Feliz Ano Novo.
No Japão, a virada do ano e o período do Ano Novo sempre tiveram um significado especial. À medida que o fim do ano se aproxima, as pessoas limpam suas casas por dentro e por fora, e ao som dos sinos da noite de Ano Novo, deixam para trás as impurezas acumuladas durante o ano, preparando-se para receber um novo ciclo. No Ano Novo, as famílias se reúnem, expressam gratidão aos deuses e aos budas, e iniciam o caminho de mais um ano com o coração renovado.
Para quem não está familiarizado com a cultura japonesa, essa ideia de “agradecer aos deuses e aos budas” pode parecer curiosa.
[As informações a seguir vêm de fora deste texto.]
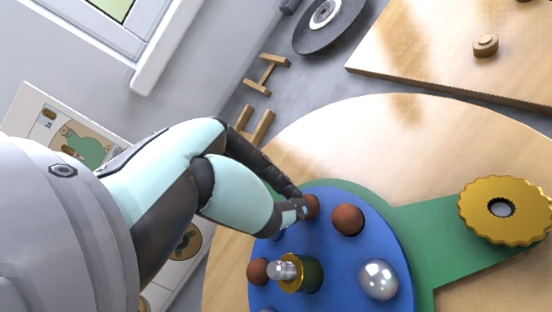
Para muitos japoneses, fé não significa escolher uma única religião e rejeitar todas as outras. Na mitologia japonesa existem inúmeros deuses, e no budismo há muitos budas e bodisatvas. Os japoneses reverenciam naturalmente todos eles e visitam tanto santuários xintoístas quanto templos budistas conforme a ocasião. Além disso, também nutrem respeito pelas coisas sagradas de outras religiões — seja uma igreja cristã ou uma mesquita islâmica — reconhecendo nelas algo digno de reverência. Essa visão religiosa múltipla e flexível moldou profundamente a atmosfera da virada do ano no Japão.
Antes da forte influência da cultura norte‑americana após a Segunda Guerra Mundial, era comum no Japão a prática do “数え年 KAZOEDOSHI”, em que todos envelheciam um ano não no aniversário, mas na virada do ano. Por isso, a passagem de ano era percebida como um grande marco na vida, quase como um renascimento coletivo. Para explicar de forma simples ao público brasileiro: para os japoneses, a virada do ano não é apenas uma mudança no calendário, mas um momento de “deixar silenciosamente o velho eu e dar o primeiro passo como um novo eu”, como uma respiração profunda que se renova.
Na noite de Ano Novo, as emissoras de televisão transmitem ao vivo o toque dos sinos de templos famosos em todo o país. O sino de um templo nas montanhas cobertas de neve, o sino de um antigo templo à beira-mar, o sino de um grande templo no centro urbano — cada som ecoa lentamente pelo céu noturno, penetrando suavemente no coração das pessoas. Mesmo quem não sai de casa para visitar um templo sente, através da televisão, uma onda silenciosa de emoção interior. “O ano está terminando.” “Um novo ano está começando.” Esses sentimentos surgem naturalmente, e o coração se aquieta. Essa mudança interior está muito próxima do espírito do Zen.
No Zen, não apenas momentos especiais são valiosos. “Aqui, agora, neste exato instante” é sempre o campo de prática e o lugar onde o Dharma se manifesta. Ao receber o Ano Novo, endireitamos naturalmente a postura, clareamos a mente e olhamos para dentro de nós.
A serenidade sentida na virada do ano pode ser cultivada em qualquer dia do ano. O instante em que a luz da manhã entra pela janela, o momento antes do pôr do sol, o impacto silencioso diante da força da natureza, a delicadeza do coração humano, ou simplesmente o ato de inspirar profundamente e expirar devagar — cada um desses momentos é um “pequeno Ano Novo” que nos conduz a um novo eu.
O mestre Dōgen ensinou que o tempo não passa e desaparece; todo o tempo está contido no “eu” que existe agora. O eu que recorda o passado e o eu que imagina o futuro são ambos expressões do eu presente. Se conseguirmos viver cada dia do novo ano com o mesmo frescor de espírito que sentimos na virada do ano, então, quando ouvirmos novamente os sinos da noite de Ano Novo, sentiremos profundamente que vivemos um ano pleno. Isso é a prática viva do ensinamento do Zen Sōtō: “viver o agora, aqui, neste instante”.
Que o novo ano, Reiwa 8/2026, seja para todos vocês um tempo em que cada dia seja um novo começo e cada instante revele o Dharma tal como ele é. Como bons amigos no caminho, continuemos caminhando juntos neste ano que se inicia.